04/12 Twin Tug of War

Quote From: babyalligator

Hello,

 

I find your reply quite interesting.  I would like to reply with the following.  HG screws you up mentally and physically.  I know, I had it and suffered.  You physically feel as if you are dying.  No one seemed to address on the show is this the antienemic (sp?)  (anti-vomiting) medications

have side effects that cause delusions, and depression.  I almost killed myself, something I wouldn't do if I haden't been on the medication Zofran, Reglan and Phenergan.  They caused me to feel as if bugs were crawling under my skin and paranoia.  They don't tell you this when

they give you the medication and if a nurse hadn't alerted me to it I may be dead today.  People need to know this I am getting it out there.

 

Thanks,

Brigette

Yikes! I am sorry you had such a traumatic time! It sounds like you tried quite a few antiemetics.

 

I myself have tried Reglan and I had a severe allergic reaction to it (my uuvula swelled so that I felt like I was choking, my facial muscles locked in place, my tongue jutted out to past my chin and froze that way, and I vomitted even more).

 

I was also on Phenergan for a short time and that was no picnic either.

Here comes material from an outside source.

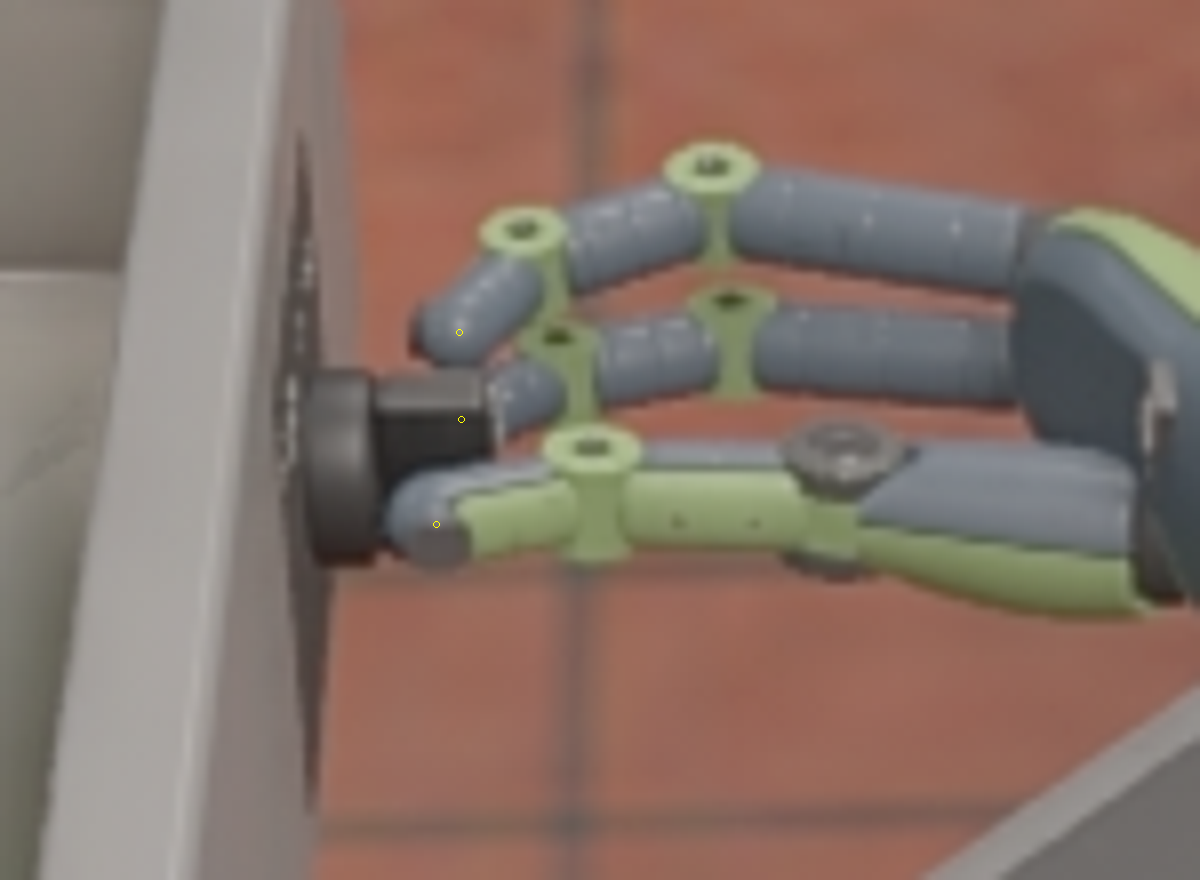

I felt really doped up on it and was too drowsy to move, eat, or drink, even if I wanted to. I just had to lay in bed the whole time.

 

With Zofran (for me), life was so much different. I still felt nauseaous all day long and still vomited a couple of times a day, but I could resume a half-normal life. It seemed as if I was only taking a vitamin that made everything magically a lot better. I did not feel drugged at all.

 

My point was that HG itself is not a mental illness; it is a physical illness. There can be complicating factors that may lead to mental problems (like with any other severe physical illness) but HG itself is a physical illness.

 

Thank you so much for your post so that people understand that the meds to treat women with HG are not perfect. Often women are given cheaper drugs that have bad side effects instead of the more expensive Zofran that can be positively life altering.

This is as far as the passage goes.